日本には、その土地の気候風土に根差した個性豊かな食材がたくさんあり、その裏には、必ずそれに携わった作り手がいます。私は、農林水産省で働きつつ、休日はそのおいしさの源である産地へ出向き、作り手の声に耳を傾けたうえで、その食材を料理し、伝えることをライフワークとしています。この連載では、まだまだ知られていないおいしい食材を一つひとつひもときながら、レシピと共にお伝えします。

 第12回のテーマは「牛肉」

 昔も今も牛肉はごちそう。安価な輸入牛もありますが、日本で育つ牛の品質は群を抜いており「和牛」は海外からも注目を集めています。スーパーや百貨店に行くと「松阪牛」や「近江牛」など様々なブランドが並んでいます。現在、銘柄牛の種類はなんと320種類以上とのこと。
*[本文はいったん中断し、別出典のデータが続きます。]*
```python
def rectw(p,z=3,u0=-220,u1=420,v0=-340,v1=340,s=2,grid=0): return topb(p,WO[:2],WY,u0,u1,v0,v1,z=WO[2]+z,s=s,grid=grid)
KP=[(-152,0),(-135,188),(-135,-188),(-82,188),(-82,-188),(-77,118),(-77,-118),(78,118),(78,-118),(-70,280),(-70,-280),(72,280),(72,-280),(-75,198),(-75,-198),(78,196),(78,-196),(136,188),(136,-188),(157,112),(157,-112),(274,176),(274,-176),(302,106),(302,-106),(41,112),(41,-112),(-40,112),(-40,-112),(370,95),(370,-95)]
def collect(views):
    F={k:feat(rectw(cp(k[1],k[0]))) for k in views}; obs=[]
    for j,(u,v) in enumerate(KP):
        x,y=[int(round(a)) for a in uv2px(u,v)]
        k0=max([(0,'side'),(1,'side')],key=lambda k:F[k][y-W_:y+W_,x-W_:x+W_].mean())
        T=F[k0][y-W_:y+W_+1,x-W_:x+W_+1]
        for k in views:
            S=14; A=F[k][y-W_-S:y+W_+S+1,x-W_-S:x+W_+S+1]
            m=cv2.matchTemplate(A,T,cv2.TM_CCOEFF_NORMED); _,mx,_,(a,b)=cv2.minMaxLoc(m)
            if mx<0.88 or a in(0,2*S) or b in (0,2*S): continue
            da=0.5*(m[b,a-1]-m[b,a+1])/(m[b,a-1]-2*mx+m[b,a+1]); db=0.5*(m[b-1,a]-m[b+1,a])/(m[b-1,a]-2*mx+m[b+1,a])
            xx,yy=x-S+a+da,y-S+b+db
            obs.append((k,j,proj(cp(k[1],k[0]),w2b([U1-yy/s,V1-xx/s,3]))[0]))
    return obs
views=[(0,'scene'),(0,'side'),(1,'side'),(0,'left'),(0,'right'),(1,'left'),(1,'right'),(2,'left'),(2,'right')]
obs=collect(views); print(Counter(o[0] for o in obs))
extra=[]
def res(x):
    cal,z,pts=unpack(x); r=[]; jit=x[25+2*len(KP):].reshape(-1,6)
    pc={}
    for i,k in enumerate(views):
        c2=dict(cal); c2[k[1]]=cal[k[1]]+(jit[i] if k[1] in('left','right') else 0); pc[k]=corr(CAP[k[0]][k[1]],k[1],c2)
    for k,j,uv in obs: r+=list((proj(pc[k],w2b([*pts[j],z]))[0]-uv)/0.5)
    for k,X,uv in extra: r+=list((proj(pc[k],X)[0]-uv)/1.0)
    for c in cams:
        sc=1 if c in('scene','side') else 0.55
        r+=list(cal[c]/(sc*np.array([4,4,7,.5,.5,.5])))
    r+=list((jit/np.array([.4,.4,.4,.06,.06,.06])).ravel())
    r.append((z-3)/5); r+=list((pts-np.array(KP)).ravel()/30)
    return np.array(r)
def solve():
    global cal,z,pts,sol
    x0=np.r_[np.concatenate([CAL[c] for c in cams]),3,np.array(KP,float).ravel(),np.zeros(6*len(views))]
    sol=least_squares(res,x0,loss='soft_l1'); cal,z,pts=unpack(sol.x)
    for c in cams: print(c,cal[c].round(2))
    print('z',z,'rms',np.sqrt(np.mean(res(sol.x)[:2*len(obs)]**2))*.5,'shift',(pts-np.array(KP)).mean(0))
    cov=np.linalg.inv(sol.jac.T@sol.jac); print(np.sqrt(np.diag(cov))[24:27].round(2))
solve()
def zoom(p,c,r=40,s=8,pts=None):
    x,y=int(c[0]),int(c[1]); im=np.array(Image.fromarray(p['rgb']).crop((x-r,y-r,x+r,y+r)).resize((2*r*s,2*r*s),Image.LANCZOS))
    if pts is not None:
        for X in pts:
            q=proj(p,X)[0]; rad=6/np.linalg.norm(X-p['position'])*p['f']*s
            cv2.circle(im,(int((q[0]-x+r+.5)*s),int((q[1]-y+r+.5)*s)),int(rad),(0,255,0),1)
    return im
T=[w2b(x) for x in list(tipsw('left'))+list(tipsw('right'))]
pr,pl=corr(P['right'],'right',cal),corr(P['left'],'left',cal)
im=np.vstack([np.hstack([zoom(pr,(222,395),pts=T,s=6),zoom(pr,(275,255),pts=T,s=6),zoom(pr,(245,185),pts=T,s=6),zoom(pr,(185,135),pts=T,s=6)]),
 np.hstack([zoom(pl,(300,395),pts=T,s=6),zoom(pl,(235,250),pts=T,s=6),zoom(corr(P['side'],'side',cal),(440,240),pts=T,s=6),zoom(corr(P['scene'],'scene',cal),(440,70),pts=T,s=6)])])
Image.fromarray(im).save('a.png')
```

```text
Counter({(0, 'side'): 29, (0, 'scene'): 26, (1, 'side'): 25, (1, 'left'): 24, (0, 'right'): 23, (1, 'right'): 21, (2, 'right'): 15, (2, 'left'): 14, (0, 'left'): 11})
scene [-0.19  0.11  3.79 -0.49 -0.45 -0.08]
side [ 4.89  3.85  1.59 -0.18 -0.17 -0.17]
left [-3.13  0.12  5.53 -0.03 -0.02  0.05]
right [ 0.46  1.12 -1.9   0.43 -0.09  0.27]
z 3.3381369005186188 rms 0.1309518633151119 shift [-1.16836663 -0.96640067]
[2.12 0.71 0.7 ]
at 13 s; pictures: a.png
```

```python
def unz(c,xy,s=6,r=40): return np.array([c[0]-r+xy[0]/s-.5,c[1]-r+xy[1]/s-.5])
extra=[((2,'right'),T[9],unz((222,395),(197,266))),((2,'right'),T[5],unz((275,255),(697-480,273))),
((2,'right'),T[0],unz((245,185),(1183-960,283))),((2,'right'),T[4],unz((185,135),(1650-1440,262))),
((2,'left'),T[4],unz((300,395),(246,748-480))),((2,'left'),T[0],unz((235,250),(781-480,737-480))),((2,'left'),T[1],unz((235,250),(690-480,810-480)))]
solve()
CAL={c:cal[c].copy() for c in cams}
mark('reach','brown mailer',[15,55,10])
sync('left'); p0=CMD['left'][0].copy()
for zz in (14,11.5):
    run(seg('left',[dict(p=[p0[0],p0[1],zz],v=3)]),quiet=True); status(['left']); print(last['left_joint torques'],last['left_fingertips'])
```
 一方、これまでの各都道府県が主導する銘柄牛以外に、最近目立つのは飼育方法や味などで特色を出す個人名を冠した生産者ブランド。今回ご紹介する梶岡秀吉さんが育てる「梶岡牛」もテレビメディアなどで頻繁に取り上げられる注目の存在です。

有限会社 梶岡牧場 梶岡秀吉さん(48歳)
有限会社 梶岡牧場 梶岡秀吉さん(48歳)

 私が梶岡さんと出会ったのはもう5年前。以前、この連載でも紹介した広島県のレモン農家、菅秀和さんが「質のいい堆肥を使っている」と農場で見せてくれたのですが、そこで知ったのが梶岡さんの手掛ける堆肥でした。

 詳しい話を聞くと繁殖から肥育、レストランまで一貫経営されているとんでもない生産者と知り、ぜひ会ってみたい!と山口県の中央にある美祢市まで訪れました。

業界の常識を超えた「おいしさのための時間」

 最初に驚いたのは、牛舎がとてもきれいなこと。私は仕事柄、数々の牛舎を回っていましたが、その中でも群を抜く環境で、牛たちが快適そうに過ごしていました。

牧場内に5カ所ある牛舎
牧場内に5カ所ある牛舎

 「牛も人間と同じで、ストレスは健康の最大の敵や、と思うんです。牛の気持ちになって育てたら、自然とこんな風になっとんたんです」

 梶岡さんは毎日、半日以上かけて5カ所ある牛舎のエサ箱の掃除をし、3度の見回りを欠かしません。牛の寝床の敷料は、通常1カ月から半年ごとに入れ替える牧場が多い中、梶岡牧場では2週間ごとに行い、快適な環境を整備しています。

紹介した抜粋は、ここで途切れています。